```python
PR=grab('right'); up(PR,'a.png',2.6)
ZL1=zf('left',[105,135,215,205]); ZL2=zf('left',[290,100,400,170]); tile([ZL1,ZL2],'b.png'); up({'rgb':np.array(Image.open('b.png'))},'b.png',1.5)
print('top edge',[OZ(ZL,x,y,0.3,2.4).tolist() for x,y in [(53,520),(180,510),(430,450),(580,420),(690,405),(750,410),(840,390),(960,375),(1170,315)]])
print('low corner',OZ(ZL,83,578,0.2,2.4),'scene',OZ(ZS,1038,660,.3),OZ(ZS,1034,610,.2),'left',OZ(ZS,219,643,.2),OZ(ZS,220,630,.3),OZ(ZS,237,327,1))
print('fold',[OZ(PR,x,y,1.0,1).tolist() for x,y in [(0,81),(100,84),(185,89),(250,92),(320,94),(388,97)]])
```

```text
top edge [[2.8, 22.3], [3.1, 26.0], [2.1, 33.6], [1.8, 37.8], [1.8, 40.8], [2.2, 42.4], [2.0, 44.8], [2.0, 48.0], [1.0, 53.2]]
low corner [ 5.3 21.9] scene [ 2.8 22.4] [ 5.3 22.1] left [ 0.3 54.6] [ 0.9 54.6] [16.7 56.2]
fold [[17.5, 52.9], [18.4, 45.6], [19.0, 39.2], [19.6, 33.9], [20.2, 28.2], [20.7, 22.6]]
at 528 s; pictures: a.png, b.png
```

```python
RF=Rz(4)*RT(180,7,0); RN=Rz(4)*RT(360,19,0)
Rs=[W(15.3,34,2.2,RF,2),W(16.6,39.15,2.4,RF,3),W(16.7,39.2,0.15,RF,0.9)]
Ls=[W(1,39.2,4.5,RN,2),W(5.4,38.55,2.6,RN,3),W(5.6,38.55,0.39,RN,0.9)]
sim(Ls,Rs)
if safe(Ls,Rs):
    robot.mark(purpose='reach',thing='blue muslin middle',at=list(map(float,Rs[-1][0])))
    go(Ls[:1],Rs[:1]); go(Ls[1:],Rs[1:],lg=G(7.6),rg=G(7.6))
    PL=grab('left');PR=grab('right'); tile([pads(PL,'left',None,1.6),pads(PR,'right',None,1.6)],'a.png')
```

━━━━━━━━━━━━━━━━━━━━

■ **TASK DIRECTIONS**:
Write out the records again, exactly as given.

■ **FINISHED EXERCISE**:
```python
PR=grab('right'); up(PR,'a.png',2.6)
ZL1=zf('left',[105,135,215,205]); ZL2=zf('left',[290,100,400,170]); tile([ZL1,ZL2],'b.png'); up({'rgb':np.array(Image.open('b.png'))},'b.png',1.5)
print('top edge',[OZ(ZL,x,y,0.3,2.4).tolist() for x,y in [(53,520),(180,510),(430,450),(580,420),(690,405),(750,410),(840,390),(960,375),(1170,315)]])
print('low corner',OZ(ZL,83,578,0.2,2.4),'scene',OZ(ZS,1038,660,.3),OZ(ZS,1034,610,.2),'left',OZ(ZS,219,643,.2),OZ(ZS,220,630,.3),OZ(ZS,237,327,1))
print('fold',[OZ(PR,x,y,1.0,1).tolist() for x,y in [(0,81),(100,84),(185,89),(250,92),(320,94),(388,97)]])
```

```text
top edge [[2.8, 22.3], [3.1, 26.0], [2.1, 33.6], [1.8, 37.8], [1.8, 40.8], [2.2, 42.4], [2.0, 44.8], [2.0, 48.0], [1.0, 53.2]]
low corner [ 5.3 21.9] scene [ 2.8 22.4] [ 5.3 22.1] left [ 0.3 54.6] [ 0.9 54.6] [16.7 56.2]
fold [[17.5, 52.9], [18.4, 45.6], [19.0, 39.2], [19.6, 33.9], [20.2, 28.2], [20.7, 22.6]]
at 528 s; pictures: a.png, b.png
```

```python
RF=Rz(4)*RT(180,7,0); RN=Rz(4)*RT(360,19,0)
Rs=[W(15.3,34,2.2,RF,2),W(16.6,39.15,2.4,RF,3),W(16.7,39.2,0.15,RF,0.9)]
Ls=[W(1,39.2,4.5,RN,2),W(5.4,38.55,2.6,RN,3),W(5.6,38.55,0.39,RN,0.9)]
sim(Ls,Rs)
if safe(Ls,Rs):
    robot.mark(purpose='reach',thing='blue muslin middle',at=list(map(float,Rs[-1][0])))
    go(Ls[:1],Rs[:1]); go(Ls[1:],Rs[1:],lg=G(7.6),rg=G(7.6))
    PL=grab('left');PR=grab('right'); tile([pads(PL,'left',None,1.6),pads(PR,'right',None,1.6)],'a.png')
```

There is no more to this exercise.